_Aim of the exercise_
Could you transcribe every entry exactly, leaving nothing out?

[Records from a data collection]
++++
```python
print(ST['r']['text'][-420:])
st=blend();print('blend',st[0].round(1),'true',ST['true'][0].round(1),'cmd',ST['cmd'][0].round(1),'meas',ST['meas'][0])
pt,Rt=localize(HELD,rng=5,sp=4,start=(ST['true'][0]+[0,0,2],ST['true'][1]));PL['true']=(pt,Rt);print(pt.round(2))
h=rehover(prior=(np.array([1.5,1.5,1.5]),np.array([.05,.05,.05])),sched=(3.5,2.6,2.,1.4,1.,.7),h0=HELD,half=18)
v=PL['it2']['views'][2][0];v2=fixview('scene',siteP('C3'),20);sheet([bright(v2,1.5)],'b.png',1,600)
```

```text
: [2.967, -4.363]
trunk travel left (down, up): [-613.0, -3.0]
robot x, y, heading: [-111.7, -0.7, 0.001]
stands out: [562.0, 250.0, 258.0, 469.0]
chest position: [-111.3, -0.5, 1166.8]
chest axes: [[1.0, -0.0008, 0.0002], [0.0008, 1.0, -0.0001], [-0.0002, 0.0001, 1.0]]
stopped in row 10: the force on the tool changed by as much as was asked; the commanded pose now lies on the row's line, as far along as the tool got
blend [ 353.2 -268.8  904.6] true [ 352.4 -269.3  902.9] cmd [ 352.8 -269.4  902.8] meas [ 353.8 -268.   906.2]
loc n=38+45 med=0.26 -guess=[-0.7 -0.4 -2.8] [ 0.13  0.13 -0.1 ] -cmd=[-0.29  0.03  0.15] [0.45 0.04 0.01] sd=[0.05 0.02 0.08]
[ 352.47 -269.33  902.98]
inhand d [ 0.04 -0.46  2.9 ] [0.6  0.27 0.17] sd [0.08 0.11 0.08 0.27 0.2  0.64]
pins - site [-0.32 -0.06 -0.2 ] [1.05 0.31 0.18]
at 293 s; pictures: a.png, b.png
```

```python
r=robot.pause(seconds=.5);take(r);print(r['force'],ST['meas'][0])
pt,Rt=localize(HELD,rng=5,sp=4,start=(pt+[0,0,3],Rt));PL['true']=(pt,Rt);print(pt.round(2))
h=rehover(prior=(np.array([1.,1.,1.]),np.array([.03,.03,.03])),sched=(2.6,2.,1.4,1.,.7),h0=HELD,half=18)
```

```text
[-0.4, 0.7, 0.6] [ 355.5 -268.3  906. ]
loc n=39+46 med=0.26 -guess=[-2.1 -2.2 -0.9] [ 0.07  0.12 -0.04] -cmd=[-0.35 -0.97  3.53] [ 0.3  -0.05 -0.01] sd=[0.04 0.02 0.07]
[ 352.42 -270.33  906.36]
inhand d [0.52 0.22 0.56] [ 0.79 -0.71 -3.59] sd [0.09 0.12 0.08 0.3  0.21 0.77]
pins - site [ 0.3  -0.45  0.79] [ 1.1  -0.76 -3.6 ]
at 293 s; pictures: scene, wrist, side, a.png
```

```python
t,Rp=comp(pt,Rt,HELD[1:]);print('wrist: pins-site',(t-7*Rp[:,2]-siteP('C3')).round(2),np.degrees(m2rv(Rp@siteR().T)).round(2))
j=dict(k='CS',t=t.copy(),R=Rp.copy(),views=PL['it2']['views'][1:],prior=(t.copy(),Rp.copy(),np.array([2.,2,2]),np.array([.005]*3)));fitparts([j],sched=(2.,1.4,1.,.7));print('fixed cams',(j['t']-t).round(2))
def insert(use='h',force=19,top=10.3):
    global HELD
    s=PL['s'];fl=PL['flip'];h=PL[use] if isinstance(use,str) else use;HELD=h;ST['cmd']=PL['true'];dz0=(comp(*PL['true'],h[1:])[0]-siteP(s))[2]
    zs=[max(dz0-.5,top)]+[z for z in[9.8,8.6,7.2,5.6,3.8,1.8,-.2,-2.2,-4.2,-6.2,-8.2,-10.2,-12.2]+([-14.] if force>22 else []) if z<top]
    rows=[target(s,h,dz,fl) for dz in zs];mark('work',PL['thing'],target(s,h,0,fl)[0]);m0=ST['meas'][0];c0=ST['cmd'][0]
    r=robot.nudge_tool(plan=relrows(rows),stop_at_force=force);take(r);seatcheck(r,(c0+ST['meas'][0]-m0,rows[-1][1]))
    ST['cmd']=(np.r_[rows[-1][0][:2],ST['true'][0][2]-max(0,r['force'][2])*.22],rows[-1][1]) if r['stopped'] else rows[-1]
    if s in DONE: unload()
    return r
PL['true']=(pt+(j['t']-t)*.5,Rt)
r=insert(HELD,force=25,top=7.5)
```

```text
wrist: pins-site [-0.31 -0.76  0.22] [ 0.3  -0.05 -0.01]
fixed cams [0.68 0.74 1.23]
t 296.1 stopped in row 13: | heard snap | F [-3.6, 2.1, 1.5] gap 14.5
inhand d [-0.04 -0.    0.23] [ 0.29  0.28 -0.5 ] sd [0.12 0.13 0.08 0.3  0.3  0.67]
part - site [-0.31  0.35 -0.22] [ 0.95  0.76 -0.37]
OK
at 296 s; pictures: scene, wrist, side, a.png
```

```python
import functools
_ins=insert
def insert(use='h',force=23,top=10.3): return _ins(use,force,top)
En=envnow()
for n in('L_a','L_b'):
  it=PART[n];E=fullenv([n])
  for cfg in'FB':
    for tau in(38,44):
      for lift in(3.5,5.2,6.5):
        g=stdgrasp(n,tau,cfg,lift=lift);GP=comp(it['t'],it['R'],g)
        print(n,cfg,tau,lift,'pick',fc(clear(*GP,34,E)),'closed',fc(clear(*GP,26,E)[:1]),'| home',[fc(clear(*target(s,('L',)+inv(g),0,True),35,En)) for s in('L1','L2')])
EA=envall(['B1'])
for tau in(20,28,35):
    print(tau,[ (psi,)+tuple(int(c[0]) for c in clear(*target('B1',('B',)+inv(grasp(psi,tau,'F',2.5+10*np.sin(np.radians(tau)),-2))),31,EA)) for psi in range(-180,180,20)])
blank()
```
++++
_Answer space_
```python
print(ST['r']['text'][-420:])
st=blend();print('blend',st[0].round(1),'true',ST['true'][0].round(1),'cmd',ST['cmd'][0].round(1),'meas',ST['meas'][0])
pt,Rt=localize(HELD,rng=5,sp=4,start=(ST['true'][0]+[0,0,2],ST['true'][1]));PL['true']=(pt,Rt);print(pt.round(2))
h=rehover(prior=(np.array([1.5,1.5,1.5]),np.array([.05,.05,.05])),sched=(3.5,2.6,2.,1.4,1.,.7),h0=HELD,half=18)
v=PL['it2']['views'][2][0];v2=fixview('scene',siteP('C3'),20);sheet([bright(v2,1.5)],'b.png',1,600)
```

```text
: [2.967, -4.363]
trunk travel left (down, up): [-613.0, -3.0]
robot x, y, heading: [-111.7, -0.7, 0.001]
stands out: [562.0, 250.0, 258.0, 469.0]
chest position: [-111.3, -0.5, 1166.8]
chest axes: [[1.0, -0.0008, 0.0002], [0.0008, 1.0, -0.0001], [-0.0002, 0.0001, 1.0]]
stopped in row 10: the force on the tool changed by as much as was asked; the commanded pose now lies on the row's line, as far along as the tool got
blend [ 353.2 -268.8  904.6] true [ 352.4 -269.3  902.9] cmd [ 352.8 -269.4  902.8] meas [ 353.8 -268.   906.2]
loc n=38+45 med=0.26 -guess=[-0.7 -0.4 -2.8] [ 0.13  0.13 -0.1 ] -cmd=[-0.29  0.03  0.15] [0.45 0.04 0.01] sd=[0.05 0.02 0.08]
[ 352.47 -269.33  902.98]
inhand d [ 0.04 -0.46  2.9 ] [0.6  0.27 0.17] sd [0.08 0.11 0.08 0.27 0.2  0.64]
pins - site [-0.32 -0.06 -0.2 ] [1.05 0.31 0.18]
at 293 s; pictures: a.png, b.png
```

```python
r=robot.pause(seconds=.5);take(r);print(r['force'],ST['meas'][0])
pt,Rt=localize(HELD,rng=5,sp=4,start=(pt+[0,0,3],Rt));PL['true']=(pt,Rt);print(pt.round(2))
h=rehover(prior=(np.array([1.,1.,1.]),np.array([.03,.03,.03])),sched=(2.6,2.,1.4,1.,.7),h0=HELD,half=18)
```

```text
[-0.4, 0.7, 0.6] [ 355.5 -268.3  906. ]
loc n=39+46 med=0.26 -guess=[-2.1 -2.2 -0.9] [ 0.07  0.12 -0.04] -cmd=[-0.35 -0.97  3.53] [ 0.3  -0.05 -0.01] sd=[0.04 0.02 0.07]
[ 352.42 -270.33  906.36]
inhand d [0.52 0.22 0.56] [ 0.79 -0.71 -3.59] sd [0.09 0.12 0.08 0.3  0.21 0.77]
pins - site [ 0.3  -0.45  0.79] [ 1.1  -0.76 -3.6 ]
at 293 s; pictures: scene, wrist, side, a.png
```

```python
t,Rp=comp(pt,Rt,HELD[1:]);print('wrist: pins-site',(t-7*Rp[:,2]-siteP('C3')).round(2),np.degrees(m2rv(Rp@siteR().T)).round(2))
j=dict(k='CS',t=t.copy(),R=Rp.copy(),views=PL['it2']['views'][1:],prior=(t.copy(),Rp.copy(),np.array([2.,2,2]),np.array([.005]*3)));fitparts([j],sched=(2.,1.4,1.,.7));print('fixed cams',(j['t']-t).round(2))
def insert(use='h',force=19,top=10.3):
    global HELD
    s=PL['s'];fl=PL['flip'];h=PL[use] if isinstance(use,str) else use;HELD=h;ST['cmd']=PL['true'];dz0=(comp(*PL['true'],h[1:])[0]-siteP(s))[2]
    zs=[max(dz0-.5,top)]+[z for z in[9.8,8.6,7.2,5.6,3.8,1.8,-.2,-2.2,-4.2,-6.2,-8.2,-10.2,-12.2]+([-14.] if force>22 else []) if z<top]
    rows=[target(s,h,dz,fl) for dz in zs];mark('work',PL['thing'],target(s,h,0,fl)[0]);m0=ST['meas'][0];c0=ST['cmd'][0]
    r=robot.nudge_tool(plan=relrows(rows),stop_at_force=force);take(r);seatcheck(r,(c0+ST['meas'][0]-m0,rows[-1][1]))
    ST['cmd']=(np.r_[rows[-1][0][:2],ST['true'][0][2]-max(0,r['force'][2])*.22],rows[-1][1]) if r['stopped'] else rows[-1]
    if s in DONE: unload()
    return r
PL['true']=(pt+(j['t']-t)*.5,Rt)
r=insert(HELD,force=25,top=7.5)
```

```text
wrist: pins-site [-0.31 -0.76  0.22] [ 0.3  -0.05 -0.01]
fixed cams [0.68 0.74 1.23]
t 296.1 stopped in row 13: | heard snap | F [-3.6, 2.1, 1.5] gap 14.5
inhand d [-0.04 -0.    0.23] [ 0.29  0.28 -0.5 ] sd [0.12 0.13 0.08 0.3  0.3  0.67]
part - site [-0.31  0.35 -0.22] [ 0.95  0.76 -0.37]
OK
at 296 s; pictures: scene, wrist, side, a.png
```

```python
import functools
_ins=insert
def insert(use='h',force=23,top=10.3): return _ins(use,force,top)
En=envnow()
for n in('L_a','L_b'):
  it=PART[n];E=fullenv([n])
  for cfg in'FB':
    for tau in(38,44):
      for lift in(3.5,5.2,6.5):
        g=stdgrasp(n,tau,cfg,lift=lift);GP=comp(it['t'],it['R'],g)
        print(n,cfg,tau,lift,'pick',fc(clear(*GP,34,E)),'closed',fc(clear(*GP,26,E)[:1]),'| home',[fc(clear(*target(s,('L',)+inv(g),0,True),35,En)) for s in('L1','L2')])
EA=envall(['B1'])
for tau in(20,28,35):
    print(tau,[ (psi,)+tuple(int(c[0]) for c in clear(*target('B1',('B',)+inv(grasp(psi,tau,'F',2.5+10*np.sin(np.radians(tau)),-2))),31,EA)) for psi in range(-180,180,20)])
blank()
```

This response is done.